Delivery Driver Performance Evaluation Framework
Company: Amazon
Role: Product Manager
Category: Product / Decision Making
Difficulty: hard
Interview Round: Technical Screen
##### Question
Amazon currently tracks only the number of packages delivered and total delivery time for each driver. Design a robust framework to evaluate delivery-driver performance.
Identify additional data you would collect (e.g., route characteristics, weather, traffic, package weight, customer feedback, vehicle type, stop density, promised delivery windows).
Explain why each data point matters and how you would gather it.
Propose quantitative metrics or a scoring model that fairly compares drivers who operate under different conditions.
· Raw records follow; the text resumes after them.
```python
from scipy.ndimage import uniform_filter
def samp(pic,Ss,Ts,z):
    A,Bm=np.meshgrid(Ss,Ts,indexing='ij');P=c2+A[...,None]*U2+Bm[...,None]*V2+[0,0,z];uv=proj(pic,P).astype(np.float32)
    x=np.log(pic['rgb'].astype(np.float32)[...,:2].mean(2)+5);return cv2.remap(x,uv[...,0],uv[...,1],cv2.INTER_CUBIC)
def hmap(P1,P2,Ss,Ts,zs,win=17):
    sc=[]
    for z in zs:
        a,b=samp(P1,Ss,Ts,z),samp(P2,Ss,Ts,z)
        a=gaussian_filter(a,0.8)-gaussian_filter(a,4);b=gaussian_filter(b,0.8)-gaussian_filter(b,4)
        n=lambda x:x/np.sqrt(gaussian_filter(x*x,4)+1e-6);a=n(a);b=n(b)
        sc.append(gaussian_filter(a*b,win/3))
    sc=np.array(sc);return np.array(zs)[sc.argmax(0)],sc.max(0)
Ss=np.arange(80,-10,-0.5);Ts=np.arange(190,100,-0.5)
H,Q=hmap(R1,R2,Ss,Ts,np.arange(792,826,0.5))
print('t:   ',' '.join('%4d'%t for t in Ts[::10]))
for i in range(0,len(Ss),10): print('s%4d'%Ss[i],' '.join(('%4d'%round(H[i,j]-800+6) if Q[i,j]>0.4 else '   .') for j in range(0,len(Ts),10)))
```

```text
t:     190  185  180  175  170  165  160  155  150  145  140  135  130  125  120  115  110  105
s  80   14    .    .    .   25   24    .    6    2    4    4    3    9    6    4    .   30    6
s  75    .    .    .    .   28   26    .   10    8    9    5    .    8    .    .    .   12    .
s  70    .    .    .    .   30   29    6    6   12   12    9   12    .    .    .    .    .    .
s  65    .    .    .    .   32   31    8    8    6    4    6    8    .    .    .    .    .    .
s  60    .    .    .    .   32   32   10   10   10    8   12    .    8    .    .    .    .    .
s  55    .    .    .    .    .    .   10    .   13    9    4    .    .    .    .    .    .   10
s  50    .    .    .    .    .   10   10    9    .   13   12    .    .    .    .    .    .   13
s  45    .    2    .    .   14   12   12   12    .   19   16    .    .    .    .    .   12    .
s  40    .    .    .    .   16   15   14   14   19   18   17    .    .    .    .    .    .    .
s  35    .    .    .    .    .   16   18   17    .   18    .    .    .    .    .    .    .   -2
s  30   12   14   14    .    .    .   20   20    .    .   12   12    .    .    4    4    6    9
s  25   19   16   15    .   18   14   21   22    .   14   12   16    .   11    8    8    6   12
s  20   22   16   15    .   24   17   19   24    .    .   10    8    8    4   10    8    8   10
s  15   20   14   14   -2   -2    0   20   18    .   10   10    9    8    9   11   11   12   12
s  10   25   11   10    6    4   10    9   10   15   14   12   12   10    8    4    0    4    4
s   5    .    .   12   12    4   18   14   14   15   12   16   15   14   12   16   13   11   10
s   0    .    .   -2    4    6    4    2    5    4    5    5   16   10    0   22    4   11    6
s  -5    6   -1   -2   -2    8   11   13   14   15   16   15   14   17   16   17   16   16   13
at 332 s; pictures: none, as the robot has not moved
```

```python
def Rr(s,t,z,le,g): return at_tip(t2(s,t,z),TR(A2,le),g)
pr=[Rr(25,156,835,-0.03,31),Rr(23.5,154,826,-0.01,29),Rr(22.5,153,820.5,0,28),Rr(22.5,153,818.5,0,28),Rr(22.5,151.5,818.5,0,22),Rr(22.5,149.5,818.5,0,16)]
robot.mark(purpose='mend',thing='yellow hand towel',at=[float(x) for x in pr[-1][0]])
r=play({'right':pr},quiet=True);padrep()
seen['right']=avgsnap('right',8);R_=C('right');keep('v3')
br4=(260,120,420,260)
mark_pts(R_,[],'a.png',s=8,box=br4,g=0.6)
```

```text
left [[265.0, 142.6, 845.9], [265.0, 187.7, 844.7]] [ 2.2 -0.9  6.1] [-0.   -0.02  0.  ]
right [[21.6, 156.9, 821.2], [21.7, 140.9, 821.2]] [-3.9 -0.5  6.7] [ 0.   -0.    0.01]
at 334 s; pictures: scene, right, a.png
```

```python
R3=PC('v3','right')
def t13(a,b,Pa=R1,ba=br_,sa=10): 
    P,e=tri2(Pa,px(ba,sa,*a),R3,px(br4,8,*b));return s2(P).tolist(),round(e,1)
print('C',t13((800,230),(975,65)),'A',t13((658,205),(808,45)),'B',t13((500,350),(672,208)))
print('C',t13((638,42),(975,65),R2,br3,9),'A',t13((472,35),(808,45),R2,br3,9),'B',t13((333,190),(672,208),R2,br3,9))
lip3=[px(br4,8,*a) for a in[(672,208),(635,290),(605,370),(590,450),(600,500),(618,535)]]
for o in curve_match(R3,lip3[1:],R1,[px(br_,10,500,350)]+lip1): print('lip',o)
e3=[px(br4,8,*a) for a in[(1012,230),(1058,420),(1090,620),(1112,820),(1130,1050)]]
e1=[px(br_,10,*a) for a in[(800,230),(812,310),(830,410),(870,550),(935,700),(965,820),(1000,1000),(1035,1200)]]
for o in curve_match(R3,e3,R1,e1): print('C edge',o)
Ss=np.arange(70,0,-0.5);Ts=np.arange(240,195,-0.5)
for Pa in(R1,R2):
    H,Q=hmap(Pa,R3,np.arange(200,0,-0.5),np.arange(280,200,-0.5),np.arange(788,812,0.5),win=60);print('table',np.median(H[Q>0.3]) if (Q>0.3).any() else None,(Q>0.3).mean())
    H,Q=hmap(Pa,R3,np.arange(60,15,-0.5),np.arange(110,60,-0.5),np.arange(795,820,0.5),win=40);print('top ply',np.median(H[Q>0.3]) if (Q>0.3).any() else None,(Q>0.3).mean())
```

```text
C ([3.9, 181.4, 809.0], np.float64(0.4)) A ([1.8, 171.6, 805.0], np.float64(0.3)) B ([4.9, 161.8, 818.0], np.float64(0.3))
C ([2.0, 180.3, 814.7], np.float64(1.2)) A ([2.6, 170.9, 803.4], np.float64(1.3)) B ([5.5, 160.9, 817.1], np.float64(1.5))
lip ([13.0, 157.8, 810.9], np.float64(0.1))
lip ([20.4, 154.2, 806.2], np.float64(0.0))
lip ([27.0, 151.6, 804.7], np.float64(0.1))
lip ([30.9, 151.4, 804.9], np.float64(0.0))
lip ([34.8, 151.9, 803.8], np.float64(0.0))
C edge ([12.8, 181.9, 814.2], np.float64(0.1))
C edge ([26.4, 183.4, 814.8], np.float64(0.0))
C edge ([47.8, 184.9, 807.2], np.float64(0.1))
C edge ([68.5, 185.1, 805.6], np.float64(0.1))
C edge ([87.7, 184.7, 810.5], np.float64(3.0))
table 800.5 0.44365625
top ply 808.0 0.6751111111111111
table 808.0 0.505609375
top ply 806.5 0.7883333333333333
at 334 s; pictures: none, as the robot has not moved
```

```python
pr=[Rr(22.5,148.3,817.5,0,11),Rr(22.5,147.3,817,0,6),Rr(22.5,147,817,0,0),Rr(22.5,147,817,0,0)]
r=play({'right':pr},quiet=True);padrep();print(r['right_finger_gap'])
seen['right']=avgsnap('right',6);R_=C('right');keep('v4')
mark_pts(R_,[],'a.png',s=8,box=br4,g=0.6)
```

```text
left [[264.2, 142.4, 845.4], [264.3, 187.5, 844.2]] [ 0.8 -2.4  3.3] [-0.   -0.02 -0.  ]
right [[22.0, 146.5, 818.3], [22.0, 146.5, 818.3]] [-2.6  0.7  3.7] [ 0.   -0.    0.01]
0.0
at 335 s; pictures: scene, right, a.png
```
Outline how you would surface insights to drivers and managers and iterate on the system over time.
##### Hints
Think about normalizing for factors outside the driver’s control—distance, urban vs. rural routes, real-time weather and traffic, peak season spikes.
Consider leading (process) and lagging (outcome) indicators: safety incidents, on-time rate, customer satisfaction, fuel efficiency.
Discuss statistical or ML techniques (e.g., regression, clustering) to isolate driver impact from external noise.
Quick Answer: Practice designing a fair delivery-driver performance framework that goes beyond package count and total time. The solution covers route difficulty, weather, traffic, package attributes, vehicle data, safety gates, expected-versus-actual scoring, coaching dashboards, bias monitoring, and metric governance.